Kasus dugaan penyimpangan APBD 2015 dan penyalahgunaan wewenang yang disinyalir melibatkan Calon Gubernur Lampung, Arinal Djunaidi, saat menjabat Sekretaris daerah Provinsi (Sekdaprov), salah satu perkara yang diwariskan mantan Kajati Syafrudin.
Sejak dilaporkan Masyarakat Transpransi Lampung (Matala) 2016 lalu ke Kejati Lampung, proses hukum yang dilakukan cenderung lamban.

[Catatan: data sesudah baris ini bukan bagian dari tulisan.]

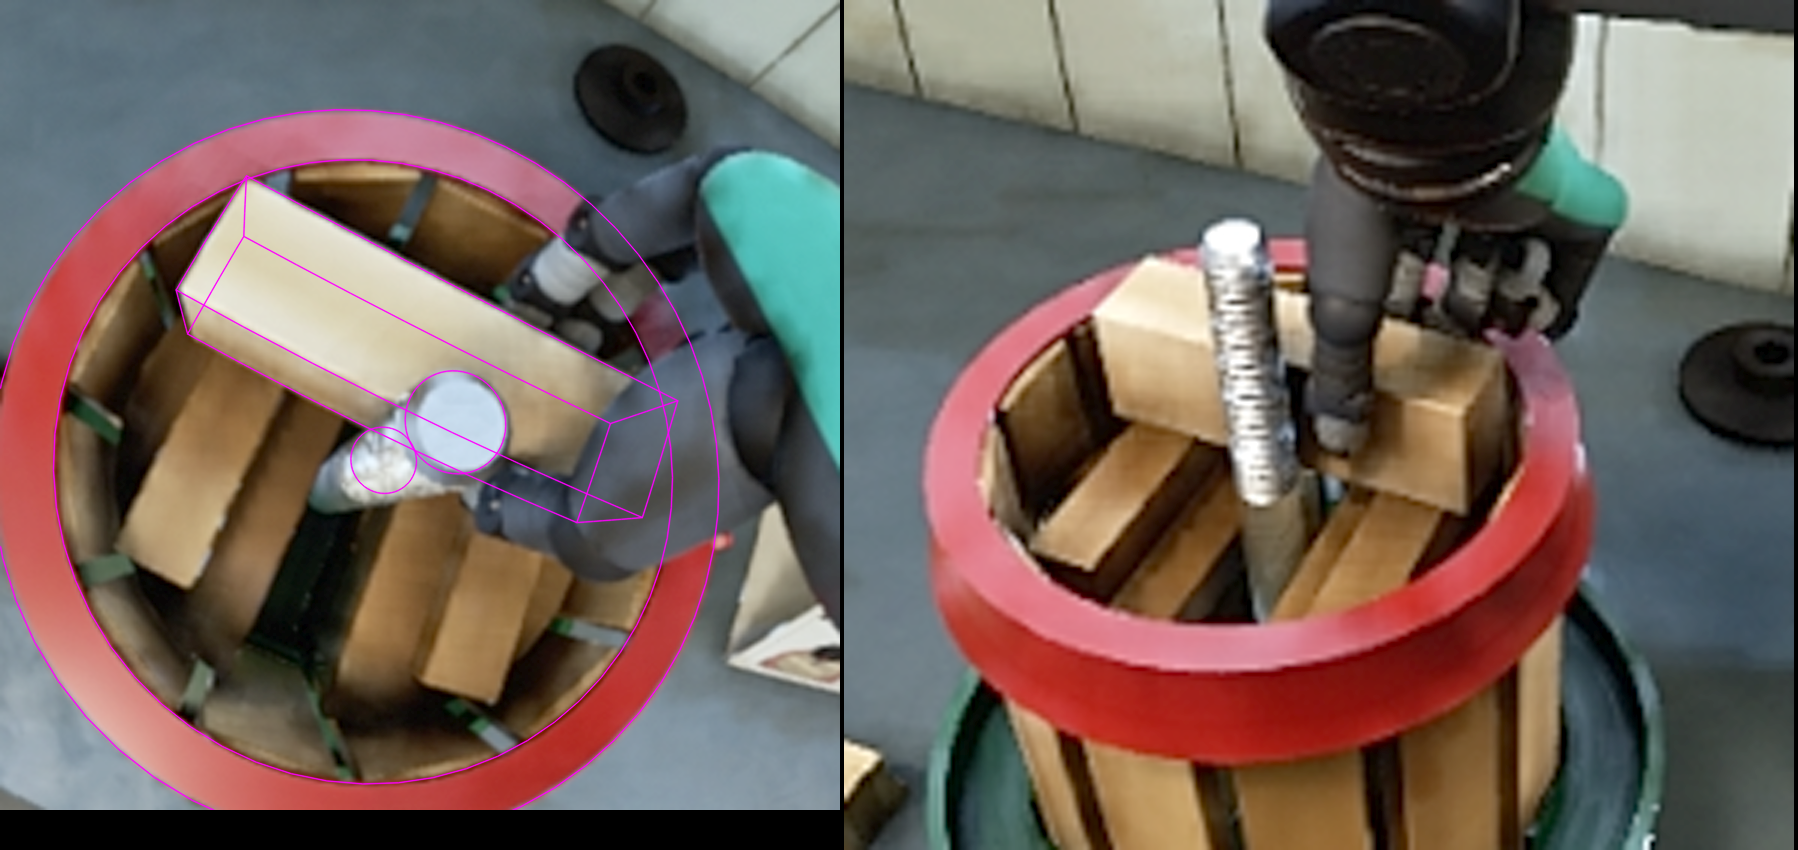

Bahkan ada kesan Korps Adhyaksa tidak transparan pada media terkait penyelidikan kasus, meski telah masuk tahap penyidikan, Kejati Lampung sampai dengan saat ini, enggan menjelaskan pada awak media mengenai perkembangan kasus tersebut.
Akademisi Universitas Lampung, Yusdianto, menilai kurang transparannya penyidik terkait dugaan penyimpangan itu, justru akan menambah krisis kepercayaan publik terhadap komitmen Kejati Lampung dalam menuntaskan kasus korupsi.

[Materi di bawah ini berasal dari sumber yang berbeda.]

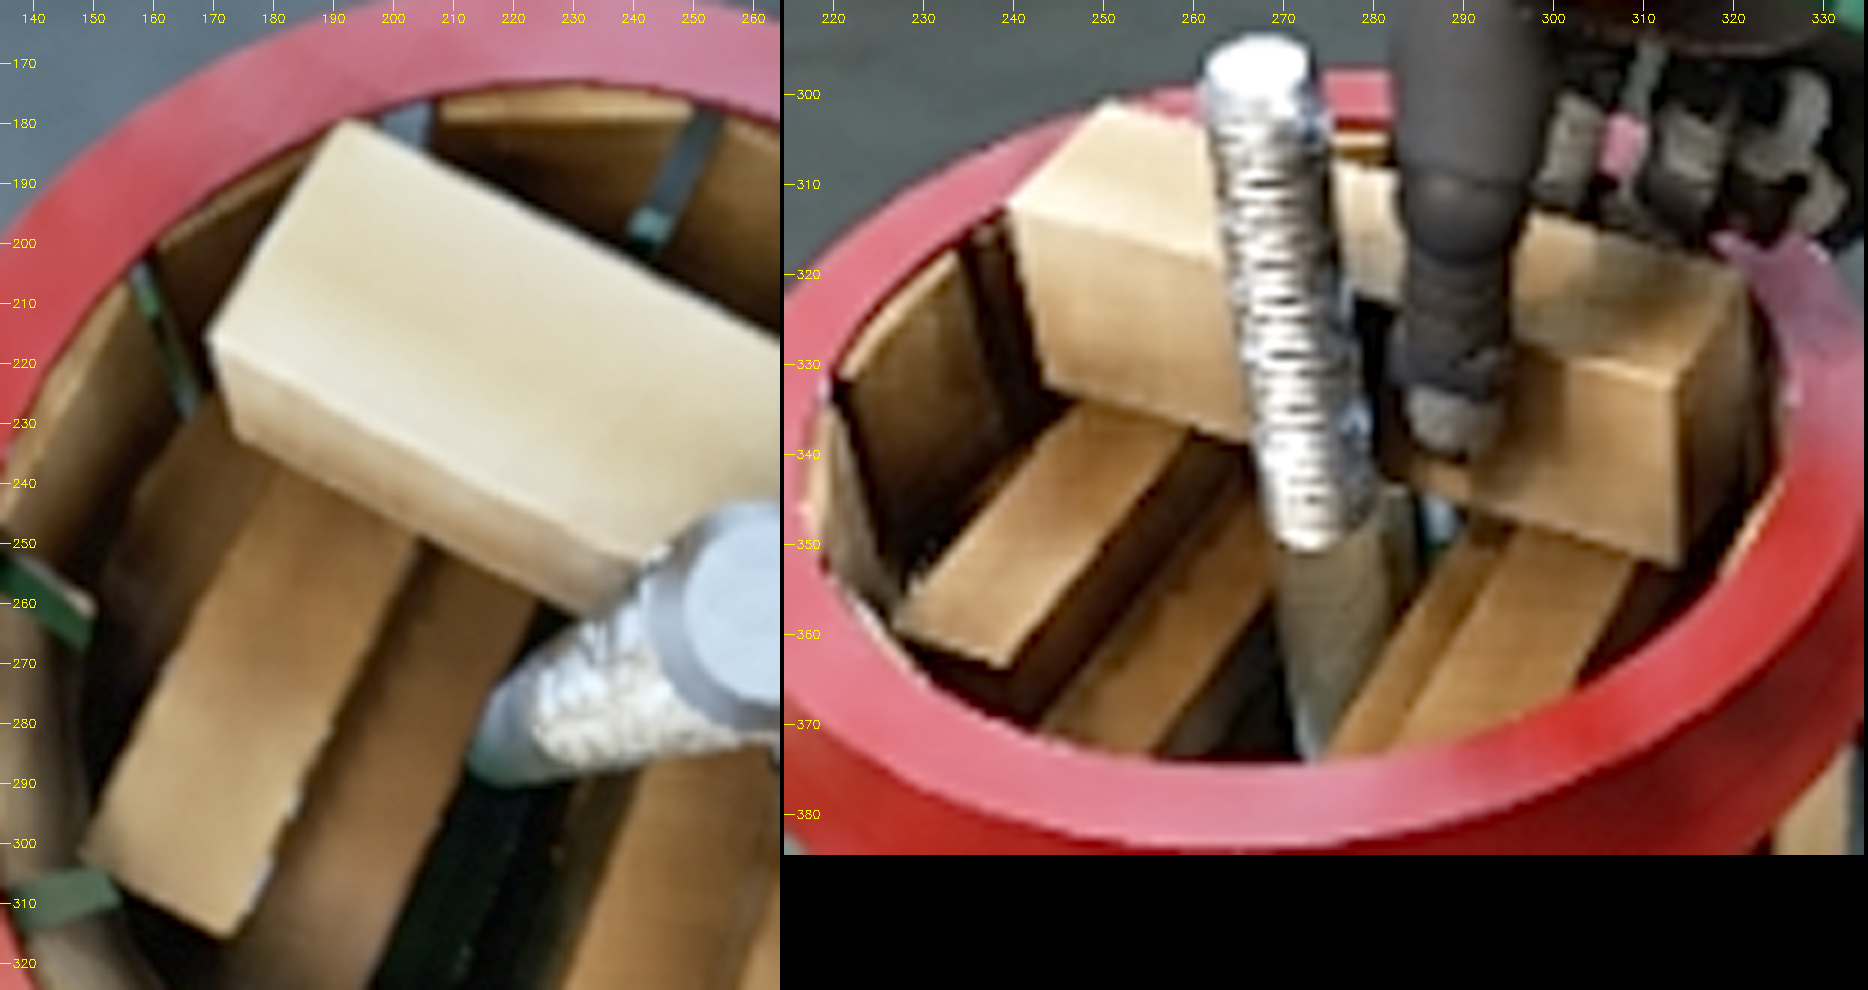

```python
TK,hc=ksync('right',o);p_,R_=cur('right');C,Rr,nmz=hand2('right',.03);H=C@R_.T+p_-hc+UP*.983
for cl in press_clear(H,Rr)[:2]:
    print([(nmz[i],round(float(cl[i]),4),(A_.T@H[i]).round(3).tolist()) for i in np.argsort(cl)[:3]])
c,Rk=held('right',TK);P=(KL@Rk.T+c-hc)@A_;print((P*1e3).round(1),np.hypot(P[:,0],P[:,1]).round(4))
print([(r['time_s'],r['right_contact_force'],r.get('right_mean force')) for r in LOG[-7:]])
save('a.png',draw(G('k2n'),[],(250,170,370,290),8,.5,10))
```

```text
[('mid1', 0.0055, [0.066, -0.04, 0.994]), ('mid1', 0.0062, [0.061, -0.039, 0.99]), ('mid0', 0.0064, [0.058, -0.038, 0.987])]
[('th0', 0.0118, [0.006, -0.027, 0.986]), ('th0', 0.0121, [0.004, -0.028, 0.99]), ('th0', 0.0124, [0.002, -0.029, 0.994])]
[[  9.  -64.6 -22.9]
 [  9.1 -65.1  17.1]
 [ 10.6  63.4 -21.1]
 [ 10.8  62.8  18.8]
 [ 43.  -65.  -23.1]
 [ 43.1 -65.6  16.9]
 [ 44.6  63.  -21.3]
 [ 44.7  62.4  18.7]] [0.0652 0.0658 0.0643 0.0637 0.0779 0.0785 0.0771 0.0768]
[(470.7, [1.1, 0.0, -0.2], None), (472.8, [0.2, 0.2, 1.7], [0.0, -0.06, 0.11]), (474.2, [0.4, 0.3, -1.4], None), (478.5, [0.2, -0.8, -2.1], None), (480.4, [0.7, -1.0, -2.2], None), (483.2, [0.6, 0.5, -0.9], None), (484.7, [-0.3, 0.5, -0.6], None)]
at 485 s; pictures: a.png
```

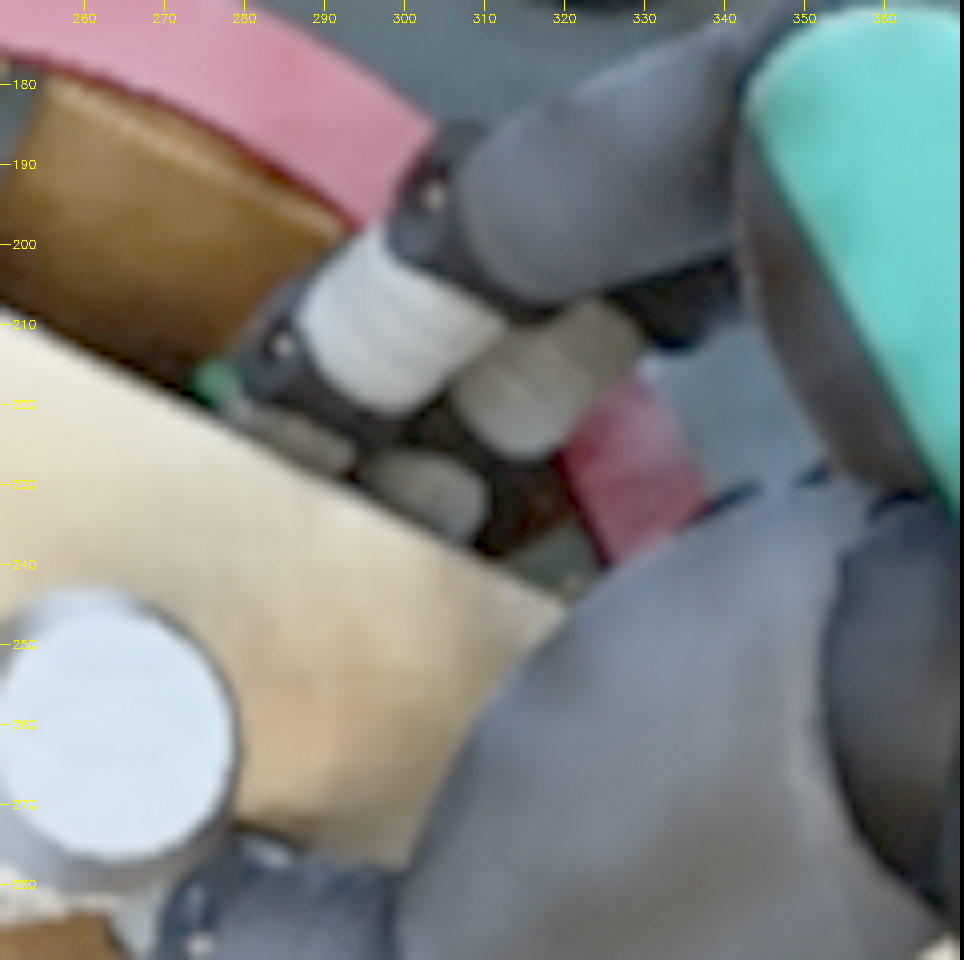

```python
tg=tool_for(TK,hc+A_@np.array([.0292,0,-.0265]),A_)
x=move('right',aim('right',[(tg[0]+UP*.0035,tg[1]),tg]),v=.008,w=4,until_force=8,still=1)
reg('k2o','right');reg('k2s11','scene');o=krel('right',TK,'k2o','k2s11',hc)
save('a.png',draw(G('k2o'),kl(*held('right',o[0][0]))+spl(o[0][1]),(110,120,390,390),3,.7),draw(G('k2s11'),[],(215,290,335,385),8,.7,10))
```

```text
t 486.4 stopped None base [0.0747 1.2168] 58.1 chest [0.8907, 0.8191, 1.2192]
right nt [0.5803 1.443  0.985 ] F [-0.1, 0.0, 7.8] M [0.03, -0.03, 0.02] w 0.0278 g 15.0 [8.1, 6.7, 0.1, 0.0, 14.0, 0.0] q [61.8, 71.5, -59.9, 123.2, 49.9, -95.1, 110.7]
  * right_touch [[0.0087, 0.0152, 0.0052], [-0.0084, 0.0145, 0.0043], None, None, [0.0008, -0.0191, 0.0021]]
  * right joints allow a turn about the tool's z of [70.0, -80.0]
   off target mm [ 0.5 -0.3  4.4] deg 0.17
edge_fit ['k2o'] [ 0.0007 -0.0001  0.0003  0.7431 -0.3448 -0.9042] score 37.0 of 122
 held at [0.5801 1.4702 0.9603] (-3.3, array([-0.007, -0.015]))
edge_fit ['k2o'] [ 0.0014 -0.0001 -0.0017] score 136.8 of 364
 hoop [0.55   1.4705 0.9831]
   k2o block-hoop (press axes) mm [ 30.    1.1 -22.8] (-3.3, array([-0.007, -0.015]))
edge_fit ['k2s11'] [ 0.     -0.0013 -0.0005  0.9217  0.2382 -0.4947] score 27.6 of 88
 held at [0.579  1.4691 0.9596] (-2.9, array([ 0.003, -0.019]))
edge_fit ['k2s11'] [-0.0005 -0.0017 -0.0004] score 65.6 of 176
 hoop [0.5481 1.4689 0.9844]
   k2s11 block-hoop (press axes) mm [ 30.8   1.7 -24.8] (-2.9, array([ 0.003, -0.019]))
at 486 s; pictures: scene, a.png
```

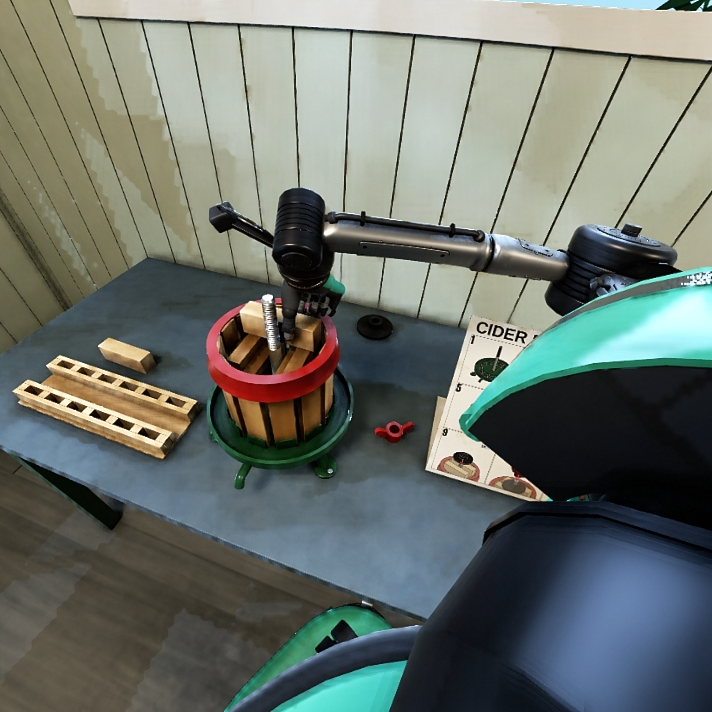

“Seharusnya Kejati tidak menutup-nutupi persoalan itu, sudah semestinya penyidik transparan dan menjelaskan kepada publik tentang sudah sejauh mana perkembangannya. Sehingga tidak ada asumsi atau opini publik yang terbangun jika ada dugaan main antara penyidik dan pihak yang dilaporkan,” jelas kandidat Doktor Universitas Padjajaran ini.
Dia menegaskan, sebagai pengganti Syafrudin di Kejati Lampung, publik menaruh harapan besar pada Susilo Yustinus untuk menuntaskan kasus itu, lambannya penanganan perkara Arinal saat Syafrudin menjabat telah menimbulkan kecurigaan publik.

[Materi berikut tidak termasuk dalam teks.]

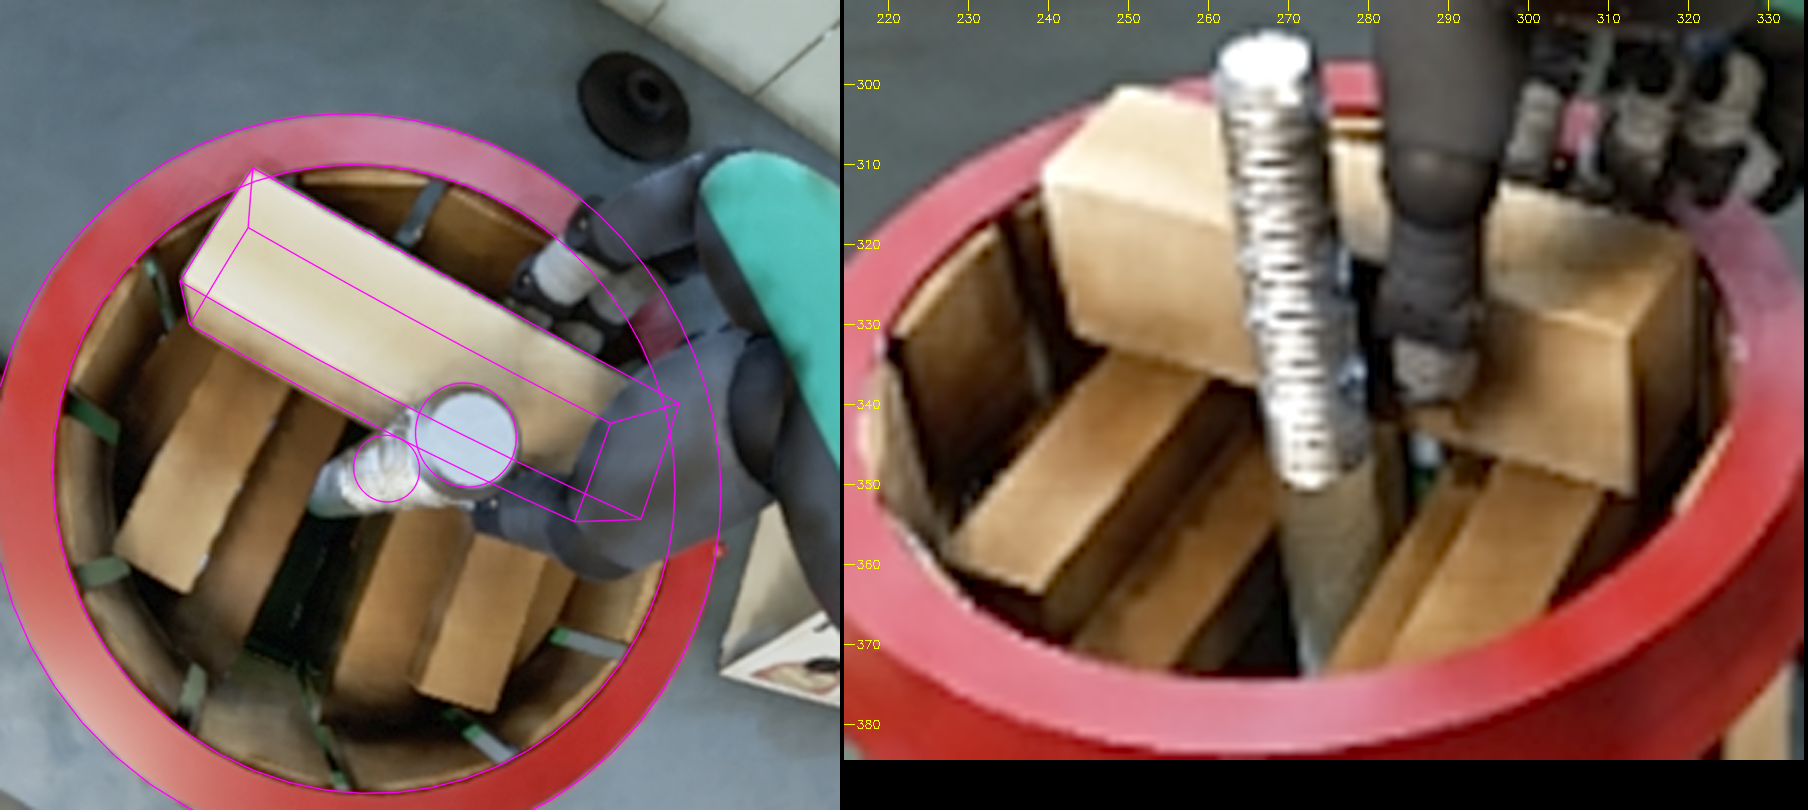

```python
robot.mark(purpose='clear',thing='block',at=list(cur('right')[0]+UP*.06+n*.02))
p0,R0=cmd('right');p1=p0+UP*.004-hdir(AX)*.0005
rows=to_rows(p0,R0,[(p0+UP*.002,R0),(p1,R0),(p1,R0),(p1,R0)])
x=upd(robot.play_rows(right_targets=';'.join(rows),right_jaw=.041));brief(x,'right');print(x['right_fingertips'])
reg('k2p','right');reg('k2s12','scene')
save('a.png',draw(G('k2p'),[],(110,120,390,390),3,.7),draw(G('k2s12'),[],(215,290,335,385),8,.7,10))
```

“Tentunya kita semua menaruh harapan besar terhadap Kajati yang baru, terutama komitmen untuk memerangi korupsi, akan tetapi jika perkara itu tetap saja lamban bahkan tidak lebih baik saat periode Kajati lama, niscaya akan semakin bertambah besar kecurigaan publik dan krisis kepercayaan pada Korps Adhyaksa terhadap komitmen menuntaskan kasus korupsi,” katanya.
Diketahui, berdasarkan perhitungan sementara Tim Penyidik Kejaksaan Tinggi (Kejati) Lampung terhadap perkara dugaan korupsi Ketua DPD I Golkar Lampung itu, menemukan kerugian negara sebesar Rp480 juta.
Kerugian tersebut timbul dari selisih besaran honor yang diterima beberapa tim yang dibentuk untuk Perda dan evaluasi APBD.
Namun, kendati telah menghitung kerugian sementara secara internal, penyidik mengaku masih memperdalam unsur Perbuatan Melawan Hukum (PMH) yang terjadi.
“Untuk sementara, kami telah menghitung kerugian negara secara internal dan telah kami dapat angkanya. Tinggal kami memperdalam unsur tindak pidananya saja,” kata sumber di Kejaksaan beberapa waktu lalu.
Jaksa itu juga mengaku, temuan tim penyidik juga telah dilaporkan ke Kajati.
“Sudah kami laporkan perkembanganya kepada pimpinan. Kami sedang memperdalamnya,” tegasnya singkat.
Terkait dugaan pelanggaran dalam pembuatan, penerbitan dan pelaksanaan Peraturan Gubernur (Pergub) yang menjadi dasar temuan kerugian, jaksa tersebut enggan berkomentar.
Namun ditegaskannya, bahwa keberlakuan Pergub tidak dapat berlaku surut.
“Ya yang jelas pergub itu tidak berlaku surut. Udah itu saja, saya sakin anda dapat menganalisanya,” tegasnya.
Perkara dugaan korupsi yang dilakukan Arinal Djunaidi saat menjabat Sekretaris Provinsi (sekprov) Lampung mencuat setelah dilaporkan Masyarakat Transparansi Lampung (MaTaLa) beberapa waktu lalu.
Dalam laporanya disebutkan, pada tahun 2015, gubernur menetapkan pedoman penyelenggara Pemda dalam melaksanakan anggaran yang dituangkan dalam Pergub No 72 Tahun 2014 tertanggal 29 Desember 2014.
Dalam Pergub tersebut, telah diatur besaran honorarium tim.
Tapi kemudian tanggal 14 April 2015, Pergub tersebut dirubah dengan Pergub Nomor 24 Tahun 2015 yang isinya memfasilitasi besaran honor Tim Raperda, Rapergub, dan Tim Evaluasi Raperda APBD kabupaten/kota.
Keputusan Gubernur Nomor G/59/B.III/HK/2015 tentang Penetapan Besaran Honor dan Keputusan Gubernur Nomor G/292/BX/HK/2015 tentang Pembentukan Tim, menurut Matala, keduanya bertentangan dengan Pasal 1 Lampiran IV dan Pasal 5 Pergub Nomor 72 Tahun 2014.
Sekdaprov Merangkap Tenaga Ahli
Kemudian, nama Arinal di tahun 2015 juga muncul sebagai tenaga ahli, padahal saat itu dirinya masih menjabat sebagai Sekretaris Daerah Provinsi.
Menurut Akademisi Unila, Yusdianto, namaArinal sebagai Pembina ASN tertinggi di Lampung tidak dapat diikutsertakan dalam tenaga ahli.